I agree with this as well which is why i use minimal sedation (ie oral valium). I have had more than one patient who seemed to have an unusual response during needle placement/contrast injection. I quickly withdrew the needle. I do not feel that I would have had this information with deep sedation. I cant bill 99144 but I dont care.
 
that's why i don't sedate >99% of my cases...
 
I understand that one should never spear the nerve during needle placement but it seems reasonable to me (and perhaps I am wrong) that when advancing the needle mm by mm into it's final location a slight concordant paresthesia is appropriate followed by needle withdraw and injection. It also seems reasonable to me that when injecting some discomfort is expected but it should not be intolerable and you should never inject forcefully. I have plenty of patients that complain of uncomfortable pain during interlaminar esi's (with no herniated disc or other major pathology).
 
I understand that one should never spear the nerve during needle placement but it seems reasonable to me (and perhaps I am wrong) that when advancing the needle mm by mm into it's final location a slight concordant paresthesia is appropriate followed by needle withdraw and injection. It also seems reasonable to me that when injecting some discomfort is expected but it should not be intolerable and you should never inject forcefully. I have plenty of patients that complain of uncomfortable pain during interlaminar esi's (with no herniated disc or other major pathology).

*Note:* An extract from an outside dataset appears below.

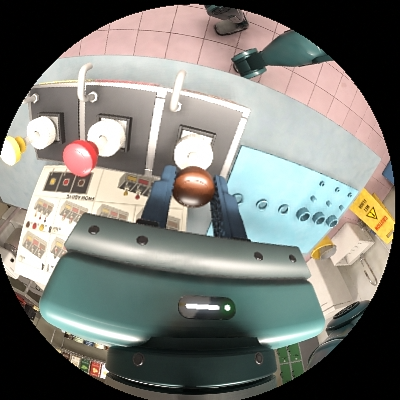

yeah, dude, you're fine and you're not wrong, IMHO. there are some other practitioners on this forum who claim that 95% of the time, their injections are pain-free (paresthesia-free - whatever). i think that is complete BS. i dont think you should necessarily TRY to get paresthesias, but you are injecting fluid right around a nerve that is sometimes in a very tight space (stenosis), they are going to feel it. if you keep withdrawing your needle, a transforaminal very quickly becomes a multifidis injection. as long as you are not intraneural or intravascular, you are ok. sometimes they feel interlaminars as well. thats ok.

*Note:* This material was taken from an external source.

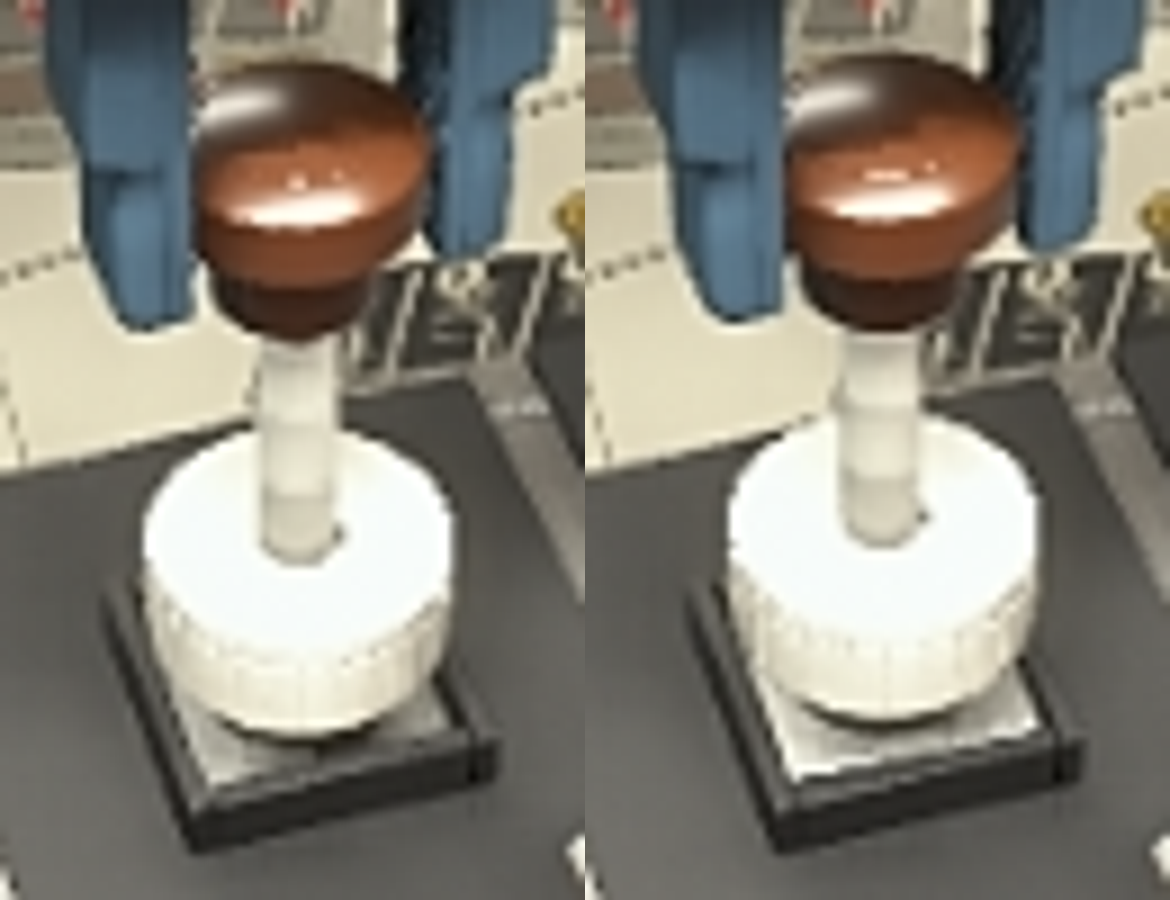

abort the procedure if there are paresthesias? what? really? im assuming you still bill for it, though. i really dont think this is a technique issue, but rather our perception.misperception of what the patient is actually feeling.
 
i abort the procedure if the parasthesia persists despite needle repositioning...

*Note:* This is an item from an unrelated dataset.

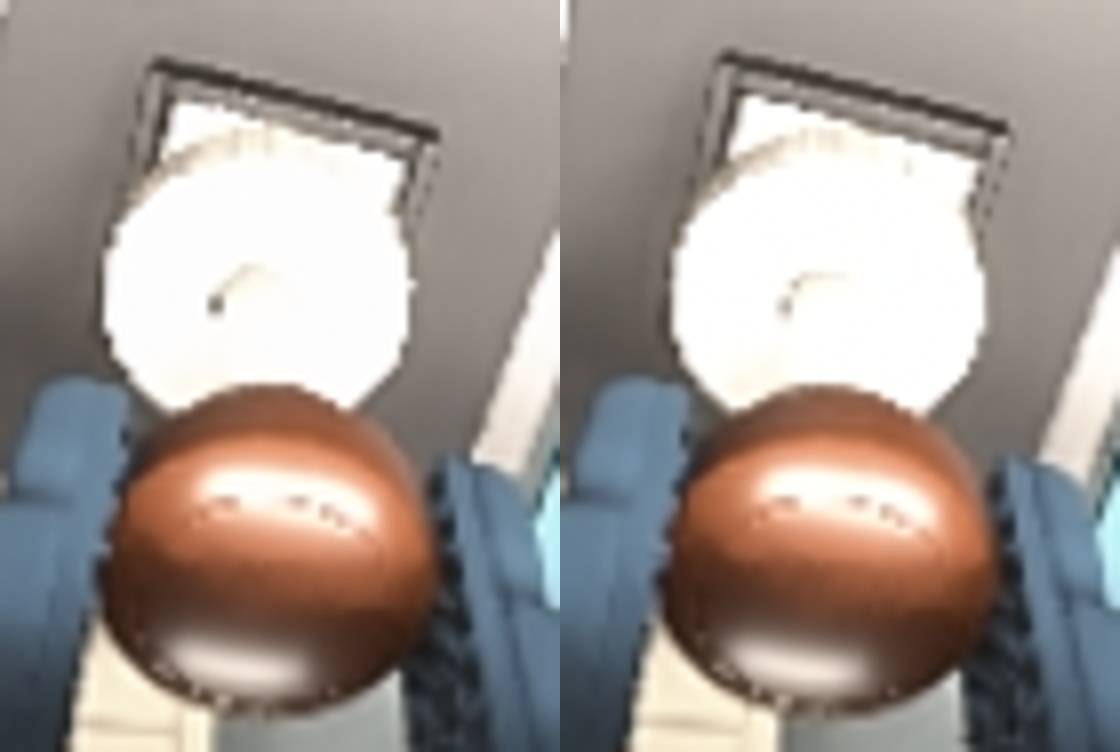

similar cases have gone to court and the pain doc got fried for INJECTING despite the persistent complaint of pain --- in that case he did not document in his note that he withdrew the needle before injecting (he just used the template as his note).

this happens VERY rarely (maybe once or twice a year), as most parasthesias abate.
 
yeah, dude, you're fine and you're not wrong, IMHO. there are some other practitioners on this forum who claim that 95% of the time, their injections are pain-free (paresthesia-free - whatever). i think that is complete BS. i dont think you should necessarily TRY to get paresthesias, but you are injecting fluid right around a nerve that is sometimes in a very tight space (stenosis), they are going to feel it. if you keep withdrawing your needle, a transforaminal very quickly becomes a multifidis injection. as long as you are not intraneural or intravascular, you are ok. sometimes they feel interlaminars as well. thats ok.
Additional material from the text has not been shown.